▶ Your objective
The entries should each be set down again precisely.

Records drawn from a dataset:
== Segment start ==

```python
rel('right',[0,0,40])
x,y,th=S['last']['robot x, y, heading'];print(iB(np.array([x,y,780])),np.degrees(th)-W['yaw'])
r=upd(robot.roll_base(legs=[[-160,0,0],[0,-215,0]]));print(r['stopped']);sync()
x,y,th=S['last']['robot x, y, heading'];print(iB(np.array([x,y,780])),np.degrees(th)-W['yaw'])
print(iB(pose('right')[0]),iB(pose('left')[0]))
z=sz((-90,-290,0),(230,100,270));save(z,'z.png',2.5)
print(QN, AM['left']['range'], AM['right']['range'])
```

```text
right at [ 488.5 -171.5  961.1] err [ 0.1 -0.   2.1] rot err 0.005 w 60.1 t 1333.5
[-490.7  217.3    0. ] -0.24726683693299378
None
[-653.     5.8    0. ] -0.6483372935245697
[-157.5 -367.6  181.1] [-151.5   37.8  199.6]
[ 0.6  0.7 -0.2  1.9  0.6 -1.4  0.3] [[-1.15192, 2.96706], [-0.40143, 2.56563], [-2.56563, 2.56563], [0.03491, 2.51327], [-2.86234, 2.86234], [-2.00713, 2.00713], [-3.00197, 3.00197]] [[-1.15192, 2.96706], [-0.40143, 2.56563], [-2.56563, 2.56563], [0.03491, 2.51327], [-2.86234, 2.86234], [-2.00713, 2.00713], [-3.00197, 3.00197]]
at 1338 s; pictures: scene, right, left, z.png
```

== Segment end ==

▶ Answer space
```python
rel('right',[0,0,40])
x,y,th=S['last']['robot x, y, heading'];print(iB(np.array([x,y,780])),np.degrees(th)-W['yaw'])
r=upd(robot.roll_base(legs=[[-160,0,0],[0,-215,0]]));print(r['stopped']);sync()
x,y,th=S['last']['robot x, y, heading'];print(iB(np.array([x,y,780])),np.degrees(th)-W['yaw'])
print(iB(pose('right')[0]),iB(pose('left')[0]))
z=sz((-90,-290,0),(230,100,270));save(z,'z.png',2.5)
print(QN, AM['left']['range'], AM['right']['range'])
```

```text
right at [ 488.5 -171.5  961.1] err [ 0.1 -0.   2.1] rot err 0.005 w 60.1 t 1333.5
[-490.7  217.3    0. ] -0.24726683693299378
None
[-653.     5.8    0. ] -0.6483372935245697
[-157.5 -367.6  181.1] [-151.5   37.8  199.6]
[ 0.6  0.7 -0.2  1.9  0.6 -1.4  0.3] [[-1.15192, 2.96706], [-0.40143, 2.56563], [-2.56563, 2.56563], [0.03491, 2.51327], [-2.86234, 2.86234], [-2.00713, 2.00713], [-3.00197, 3.00197]] [[-1.15192, 2.96706], [-0.40143, 2.56563], [-2.56563, 2.56563], [0.03491, 2.51327], [-2.86234, 2.86234], [-2.00713, 2.00713], [-3.00197, 3.00197]]
at 1338 s; pictures: scene, right, left, z.png
```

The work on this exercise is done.